La démocratie comme exigence d’un principe de fonctionnement et de cohérence républicaine.

Le CDP ne peut pas évoluer sans intégrer dans son fonctionnement l’exigence démocratique comme gage de souveraineté des militants. La démocratie dans un parti est la mise en œuvre de la participation de toutes et de tous les militants au fonctionnement de ce parti. Elle légitime les instances du Parti. Le point faible du CDP a souvent été la création ou la suggestion d’instances ad hoc non démocratiques pour instituer la direction du parti ou pour décider en lieu et place des militants. Ces modes de fonctionnement non démocratiques ne conviennent plus au CDP dans les circonstances des temps actuels. Le parti doit évoluer vers une véritable démocratie participative s’il veut apporter une valeur ajoutée en termes d’évolution et de progrès social.
En effet, le CDP ne peut plus faire l’économie de ce principe fondateur d’équilibre et de justice. Car le principe démocratique en permettant la participation des militants, initie aussi et surtout le débat même contradictoire. Il suscite également de la confrontation pour ensuite trouver un point d’équilibre acceptable par la majorité. Le fonctionnement passé du parti a longtemps privilégié le consensus par rapport à la confrontation des débats comme forme d’expression de la démocratie. Que le consensus fasse l’économie des adversités issues des confrontations, cela correspond certes à un choix d’apaisement de certaines ardeurs passionnées. Mais ce choix d’apaisement des passions ne construit pas la démocratie et un véritable Etat de droit. Ce choix n’incite pas non plus à l’effort qui consiste à pousser les débats à des niveaux supérieurs en termes de recherches efficaces pour trouver les meilleures solutions d’améliorations des conditions de vie des populations d’une nation. Elle correspond surtout à un calcul simple de préservation des sensibilités individuelles au détriment d’une démarche rationnelle même douloureuse pour définitivement poser les pierres solides d’un édifice durable et nécessaire au profit d’un véritable Etat de droit en faveur des générations futures.
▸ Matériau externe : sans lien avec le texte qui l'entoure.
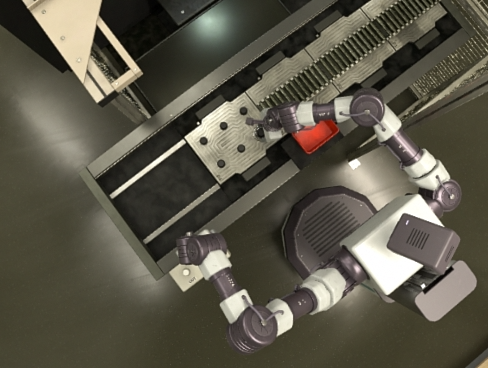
En clair, dans le passé, les responsables du CDP n’ont pas osé franchir le pas qui permettait d’instaurer une véritable démocratie dans son fonctionnement et de l’insuffler ensuite au niveau nationale. Il convient de remarquer qu’il n’a pas été le seul parti au Faso à n’avoir pas appliqué cette véritable démocratie dans son fonctionnement. Or, l’absence d’un tel dispositif dans le fonctionnement d’un parti, peut susciter des velléités individuelles de récupération d’un parti de manière illégale. Quant au niveau national, cette absence de démocratie donne libre cours à tous les aventures mêmes les plus tragiques pour conquérir le pouvoir.
Le propos n’est pas de limiter ni de s’opposer à des ambitions individuelles, conditions d’une évolution à la fois personnelle et collective. Ces ambitions sont des nécessités subjectives qui se combinent à des passions lorsque celles-ci sont orientées vers l’incarnation des attentes d’un groupe ou d’une société. Elles doivent s’exprimer pleinement dans un cadre légale qui garantisse à chacune de ces ambitions une égalité de chance.
La situation de désorganisation du CDP à la suite des événements et des turbulences survenus dans notre pays a contraint à remanier de manière exceptionnelle l’organigramme du parti. Cette situation exceptionnelle ne doit pas constituer le lieu ni l’opportunité de récupération du parti au mépris des textes en vigueurs. Rétablir la présidence légale pour la reconstruction du CDP devient une exigence démocratique et morale pour un véritable succès aux prochaines consultations nationales. Si la guerre de Troie devait avoir lieu au CDP, ce serait le choix d’un ou des « Pâris » non inspirés par l’esprit de Zeus qui souhaitait éviter tout favoritisme et toute injustice.